El precio de la traición: la jugada solitaria de Esteban Servín en la Convención Constituyente
leonardo fernández acosta
En su décima sesión, la Convención Constituyente avanzó con una de las reformas más discutidas desde que se declaró la necesidad de modificar la Carta Magna provincial: la incorporación de los derechos de cuarta generación y la consagración constitucional del Tribunal Electoral Permanente. Fue una jornada cargada de tensiones políticas, discusiones técnicas y jugadas personales que dejaron al descubierto, una vez más, que la política formoseña se escribe entre bastidores tanto como en el recinto.
El episodio más ruidoso fue, sin dudas, la breve irrupción de Beatriz Chaparro como convencional suplente en reemplazo de Gabriela Neme. Apenas asumió, presentó un proyecto vinculado al sistema sanitario provincial y exigió su tratamiento sobre tablas. Ante la negativa, anunció su renuncia fulminante, justificando su gesto en la necesidad de defender a los trabajadores del sector salud. Una irrupción efímera pero simbólica: la impotencia de quienes llegan a la convención con convicciones y chocan de frente contra la maquinaria oficialista y sus mayorías disciplinadas.
Pero la escena que marcará un antes y un después no fue la de Chaparro, sino la de Esteban Servín. El hasta ayer aliado de Nuevo País se desmarcó sin pudor y formalizó su bloque unipersonal, usurpando el nombre de la alianza que lo llevó a ese lugar La decisión no sorprendió del todo —los rumores ya circulaban y algunos lo anticipaban como inminente—, pero el gesto de cortar amarras con Gabriela Neme y con la militancia que lo sostuvo cayó como un mazazo entre quienes lo habían acompañado. Fue la confirmación de una traición largamente incubada.
Porque Servín no se limitó a distanciarse: repitió el libreto ya conocido de otros opositores que terminaron cooptados por el oficialismo. Como Gerardo González en su momento, decidió “negociar por sí mismo”, habilitando un canal directo con el poder que gobierna la convención y la provincia. La estrategia es vieja y transparente: el oficialismo abre la billetera de promesas, privilegios y expectativas de futuro; el opositor díscolo recibe beneficios inmediatos y, a cambio, entrega el capital político de su representación. Servín eligió ese camino, sacrificando la confianza de la militancia y dinamitando la unidad de Nuevo País en plena convención.

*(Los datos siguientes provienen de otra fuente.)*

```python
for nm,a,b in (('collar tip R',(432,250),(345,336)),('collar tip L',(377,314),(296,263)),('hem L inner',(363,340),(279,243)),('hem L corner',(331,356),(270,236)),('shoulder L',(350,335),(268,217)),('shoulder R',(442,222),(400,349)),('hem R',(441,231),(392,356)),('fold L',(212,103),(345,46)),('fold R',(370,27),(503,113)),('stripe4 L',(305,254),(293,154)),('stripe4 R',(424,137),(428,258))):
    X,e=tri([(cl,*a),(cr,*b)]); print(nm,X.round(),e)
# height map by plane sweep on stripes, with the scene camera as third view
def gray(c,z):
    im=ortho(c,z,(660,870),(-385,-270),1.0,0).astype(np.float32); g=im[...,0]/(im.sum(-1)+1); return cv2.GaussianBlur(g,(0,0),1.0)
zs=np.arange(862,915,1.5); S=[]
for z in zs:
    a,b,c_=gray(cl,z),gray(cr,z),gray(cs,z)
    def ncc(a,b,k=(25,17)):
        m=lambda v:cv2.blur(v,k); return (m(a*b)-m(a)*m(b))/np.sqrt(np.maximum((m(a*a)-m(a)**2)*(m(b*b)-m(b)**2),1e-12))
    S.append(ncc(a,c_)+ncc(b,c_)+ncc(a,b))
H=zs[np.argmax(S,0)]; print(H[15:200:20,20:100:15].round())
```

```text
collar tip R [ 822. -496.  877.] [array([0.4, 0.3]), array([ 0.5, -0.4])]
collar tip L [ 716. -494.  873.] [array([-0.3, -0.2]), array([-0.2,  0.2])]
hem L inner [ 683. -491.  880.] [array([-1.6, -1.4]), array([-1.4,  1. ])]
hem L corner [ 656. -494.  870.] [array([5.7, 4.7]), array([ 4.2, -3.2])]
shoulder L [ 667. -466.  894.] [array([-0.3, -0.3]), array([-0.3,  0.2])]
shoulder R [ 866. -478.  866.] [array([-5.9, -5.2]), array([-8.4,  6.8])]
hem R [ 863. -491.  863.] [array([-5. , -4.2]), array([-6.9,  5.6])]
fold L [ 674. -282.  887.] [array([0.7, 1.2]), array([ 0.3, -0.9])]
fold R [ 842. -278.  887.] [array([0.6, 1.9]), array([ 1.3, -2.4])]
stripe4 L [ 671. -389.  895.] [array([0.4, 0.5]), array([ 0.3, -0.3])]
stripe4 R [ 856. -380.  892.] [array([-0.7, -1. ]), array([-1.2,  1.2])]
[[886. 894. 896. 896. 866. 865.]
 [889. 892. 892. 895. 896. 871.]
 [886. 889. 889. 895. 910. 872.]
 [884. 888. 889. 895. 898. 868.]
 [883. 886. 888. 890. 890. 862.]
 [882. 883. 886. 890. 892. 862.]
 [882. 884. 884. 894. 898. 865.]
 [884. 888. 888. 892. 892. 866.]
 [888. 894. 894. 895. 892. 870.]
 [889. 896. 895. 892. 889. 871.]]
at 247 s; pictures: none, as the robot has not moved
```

El resultado es que, mientras se aprobaban modificaciones de peso —como los cambios en los artículos 69, 70, 100, 101 y 171, además de la incorporación de seis nuevos artículos que tocan desde la justicia oral hasta la inteligencia artificial—, lo que más resonó fue la ruptura de Servín. Y no es casual: detrás de cada reforma constitucional late la pregunta de quién negocia, quién se alinea y quién se vende.

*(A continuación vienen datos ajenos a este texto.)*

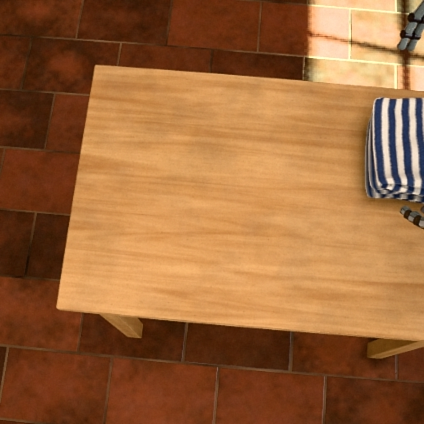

El oficialismo celebró la ampliación de fueros, la progresiva oralidad en los procesos judiciales y la gratuidad de trámites para los sectores más vulnerables. También consolidó su control institucional con la creación constitucional del Tribunal Electoral Permanente, integrado por tres miembros con rango de jueces de Cámara, designados a propuesta del Ejecutivo. En paralelo, se desplegaron artículos de avanzada en ciencia, tecnología e innovación: derechos digitales, conectividad garantizada, impulso a la inteligencia artificial, biotecnología y nanotecnología, todo bajo un ropaje de modernidad que convive con una estructura política que sigue reproduciendo lógicas de control y verticalismo.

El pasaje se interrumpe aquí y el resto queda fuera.